Effect of amorphous Al hydroxide addition on soil organic matter decomposition with bamboo plantation

Abstract

Soil organic matter (SOM) accumulated rapidly in soils with Lei bamboo (Phyllostachys praecox f. Preveynalis) plantation in Southeast China. Accompanied by dramatic acidification, the Al oxides in soil greatly influence SOM transformation and stabilization. However, the effect of Al oxides in SOM decomposition in acidified soils is not still well known. The aim of this study was to investigate the effect of amorphous Al hydroxide (AAH) addition on SOM decomposition in Lei bamboo plantation with severe acidification for a better understanding of the influence of acidification on SOM preservation.
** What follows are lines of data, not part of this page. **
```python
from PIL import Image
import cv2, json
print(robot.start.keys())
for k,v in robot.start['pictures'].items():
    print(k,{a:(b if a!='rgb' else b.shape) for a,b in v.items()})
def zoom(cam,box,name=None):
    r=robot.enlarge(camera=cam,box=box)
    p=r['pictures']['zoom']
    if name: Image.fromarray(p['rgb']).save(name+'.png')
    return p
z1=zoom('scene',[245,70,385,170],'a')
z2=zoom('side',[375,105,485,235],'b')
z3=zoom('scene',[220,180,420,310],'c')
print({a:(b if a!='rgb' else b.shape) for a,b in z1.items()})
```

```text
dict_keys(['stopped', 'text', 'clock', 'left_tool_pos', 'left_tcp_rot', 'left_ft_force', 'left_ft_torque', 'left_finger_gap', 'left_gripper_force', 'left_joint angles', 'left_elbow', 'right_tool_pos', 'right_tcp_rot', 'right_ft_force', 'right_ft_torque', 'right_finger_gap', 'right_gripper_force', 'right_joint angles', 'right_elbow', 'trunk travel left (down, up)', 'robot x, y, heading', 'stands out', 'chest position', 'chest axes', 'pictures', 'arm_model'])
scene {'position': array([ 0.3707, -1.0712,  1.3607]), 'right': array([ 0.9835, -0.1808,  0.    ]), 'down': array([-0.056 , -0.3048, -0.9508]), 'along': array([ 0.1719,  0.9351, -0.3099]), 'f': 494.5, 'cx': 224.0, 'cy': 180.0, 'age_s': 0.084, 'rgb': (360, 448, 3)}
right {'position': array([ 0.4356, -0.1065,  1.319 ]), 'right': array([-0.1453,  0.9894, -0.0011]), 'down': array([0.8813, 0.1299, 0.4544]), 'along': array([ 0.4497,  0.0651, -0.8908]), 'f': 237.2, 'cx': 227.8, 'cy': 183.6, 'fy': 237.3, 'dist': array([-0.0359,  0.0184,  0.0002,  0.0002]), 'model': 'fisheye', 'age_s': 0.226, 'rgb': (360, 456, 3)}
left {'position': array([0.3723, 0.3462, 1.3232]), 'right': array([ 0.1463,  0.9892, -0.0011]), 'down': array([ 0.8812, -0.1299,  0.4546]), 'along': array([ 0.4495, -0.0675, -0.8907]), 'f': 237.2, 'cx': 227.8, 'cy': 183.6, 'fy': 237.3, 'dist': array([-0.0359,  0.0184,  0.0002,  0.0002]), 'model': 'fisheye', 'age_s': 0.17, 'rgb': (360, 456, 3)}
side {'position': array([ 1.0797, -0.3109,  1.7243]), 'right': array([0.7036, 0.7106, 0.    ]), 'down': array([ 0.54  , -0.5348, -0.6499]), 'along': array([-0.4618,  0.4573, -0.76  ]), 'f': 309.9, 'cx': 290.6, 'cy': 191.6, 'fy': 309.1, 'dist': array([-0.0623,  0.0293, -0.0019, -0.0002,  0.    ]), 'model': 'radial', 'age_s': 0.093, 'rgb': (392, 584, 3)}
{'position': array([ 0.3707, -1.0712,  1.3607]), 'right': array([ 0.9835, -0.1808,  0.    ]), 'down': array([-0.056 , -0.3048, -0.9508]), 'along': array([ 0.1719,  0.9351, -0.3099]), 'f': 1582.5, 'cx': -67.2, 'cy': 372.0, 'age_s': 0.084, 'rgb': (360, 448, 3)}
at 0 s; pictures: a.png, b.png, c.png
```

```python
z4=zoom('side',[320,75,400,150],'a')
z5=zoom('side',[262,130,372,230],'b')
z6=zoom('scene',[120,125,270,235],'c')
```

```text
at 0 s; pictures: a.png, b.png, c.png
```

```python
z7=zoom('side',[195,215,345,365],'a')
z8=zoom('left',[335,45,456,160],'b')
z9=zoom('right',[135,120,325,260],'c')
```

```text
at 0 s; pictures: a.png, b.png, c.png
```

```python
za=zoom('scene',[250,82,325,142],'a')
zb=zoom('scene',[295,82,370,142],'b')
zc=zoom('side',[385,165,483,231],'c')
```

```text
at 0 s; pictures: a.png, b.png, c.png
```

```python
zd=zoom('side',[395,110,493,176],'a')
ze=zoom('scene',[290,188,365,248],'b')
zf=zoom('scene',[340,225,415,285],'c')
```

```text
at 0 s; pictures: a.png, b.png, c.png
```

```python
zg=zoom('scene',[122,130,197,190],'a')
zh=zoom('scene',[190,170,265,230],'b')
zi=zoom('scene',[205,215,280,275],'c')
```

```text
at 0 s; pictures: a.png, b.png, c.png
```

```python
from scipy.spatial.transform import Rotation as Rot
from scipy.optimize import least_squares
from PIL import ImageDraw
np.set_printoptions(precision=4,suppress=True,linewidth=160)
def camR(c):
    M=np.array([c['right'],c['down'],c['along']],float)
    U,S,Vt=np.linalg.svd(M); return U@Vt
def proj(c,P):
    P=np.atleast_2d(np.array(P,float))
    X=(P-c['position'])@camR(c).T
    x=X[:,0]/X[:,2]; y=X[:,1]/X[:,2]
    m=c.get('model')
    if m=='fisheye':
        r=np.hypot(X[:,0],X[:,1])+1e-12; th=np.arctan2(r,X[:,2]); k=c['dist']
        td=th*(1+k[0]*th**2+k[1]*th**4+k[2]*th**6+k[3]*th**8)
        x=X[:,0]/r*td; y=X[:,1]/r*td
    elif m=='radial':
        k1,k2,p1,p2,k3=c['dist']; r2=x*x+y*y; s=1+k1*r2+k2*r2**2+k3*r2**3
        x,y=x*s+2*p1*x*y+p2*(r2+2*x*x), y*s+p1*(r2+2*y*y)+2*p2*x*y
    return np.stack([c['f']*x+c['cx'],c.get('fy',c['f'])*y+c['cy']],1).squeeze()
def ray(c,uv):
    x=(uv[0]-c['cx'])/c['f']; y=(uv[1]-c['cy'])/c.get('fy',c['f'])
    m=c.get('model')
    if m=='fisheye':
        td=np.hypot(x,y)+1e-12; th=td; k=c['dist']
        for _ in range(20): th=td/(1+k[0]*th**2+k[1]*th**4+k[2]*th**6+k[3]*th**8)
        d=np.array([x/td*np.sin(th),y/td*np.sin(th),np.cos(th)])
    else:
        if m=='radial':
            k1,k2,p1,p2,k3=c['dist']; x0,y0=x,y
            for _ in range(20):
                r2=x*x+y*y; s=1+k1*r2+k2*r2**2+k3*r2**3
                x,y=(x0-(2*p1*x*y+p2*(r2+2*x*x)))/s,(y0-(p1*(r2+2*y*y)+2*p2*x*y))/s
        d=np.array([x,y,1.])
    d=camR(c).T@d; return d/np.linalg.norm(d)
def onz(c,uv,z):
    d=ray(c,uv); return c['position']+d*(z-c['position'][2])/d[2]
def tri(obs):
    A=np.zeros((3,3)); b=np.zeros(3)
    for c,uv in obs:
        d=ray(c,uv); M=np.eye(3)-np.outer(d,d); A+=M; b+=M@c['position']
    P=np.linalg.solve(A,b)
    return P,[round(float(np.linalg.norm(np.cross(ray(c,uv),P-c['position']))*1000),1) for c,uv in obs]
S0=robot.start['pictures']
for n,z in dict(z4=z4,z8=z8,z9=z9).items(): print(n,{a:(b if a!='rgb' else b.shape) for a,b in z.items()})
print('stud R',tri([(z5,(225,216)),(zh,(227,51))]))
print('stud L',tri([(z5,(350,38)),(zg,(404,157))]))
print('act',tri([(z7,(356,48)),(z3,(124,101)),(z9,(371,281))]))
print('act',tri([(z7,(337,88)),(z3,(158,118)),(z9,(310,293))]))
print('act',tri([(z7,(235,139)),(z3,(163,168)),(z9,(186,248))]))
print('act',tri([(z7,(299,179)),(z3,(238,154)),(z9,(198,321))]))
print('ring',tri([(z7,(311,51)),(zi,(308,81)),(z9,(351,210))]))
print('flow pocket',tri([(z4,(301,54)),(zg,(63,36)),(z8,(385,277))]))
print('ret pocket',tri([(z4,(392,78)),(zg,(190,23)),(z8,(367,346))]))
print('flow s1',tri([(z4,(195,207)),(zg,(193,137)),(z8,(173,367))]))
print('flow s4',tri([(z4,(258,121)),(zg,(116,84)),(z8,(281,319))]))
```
Soil samples (derived from Quaternary sand shale) in a cultivation time sequence were collected from bamboo stands. SOM composition was analyzed by 13C cross-polarization magic-angle spinning (CPMAS) NMR, and soil Al oxides were fractionated. A batch of incubation experiment with various AAH additions, i.e., 0, 2, 10, 20, and 40 g kg−1, respectively, was conducted in lab. Fifteen soil samples of 50 g in 1000 ml plastic containers with three replicates were incubated under a temperature of 28 °C and moisture of 80 % at field water capacity. The total microbial activity represented by fluorescein diacetate (FDA) hydrolysis was determined as well as CO2 release. SOM in the Lei bamboo field increased rapidly from 31.0 to 79.2 g kg−1 (P < 0.05) 15 years after transplanting; however, soil pH decreased dramatically from 5.47 to 3.32 (P < 0.05). Simultaneously, soil exchangeable Al increased from 3.85 to 198 mg kg−1, and the ratio of soil free Al oxide to total Al (Ald/AlT) increased from 2.60 to 3.67 %. The 2-month incubation results indicated that the addition of AAH suppressed SOM decomposition on the whole as a maximum of 60.7 %. The inhibitory effect increased with the increase in AAH addition rate. However, the inhibitory rate in SOM decomposition decreased with the increase in SOM content under the same AAH addition. The total microbial activity represented by FDA was also suppressed significantly by the addition of AAH up to 52.8 %. The effect of AAH on SOM decomposition is mainly responsible for physical protection and enzyme activity suppression. With a high ratio of SOM/AAH, AAH could serve as a core of SOM-AAH-SOM complexation to increase the labile part of SOM for microbial decomposition. Such a mechanism might explain the stimulation of SOM decomposition under the high SOM/AAH ratio.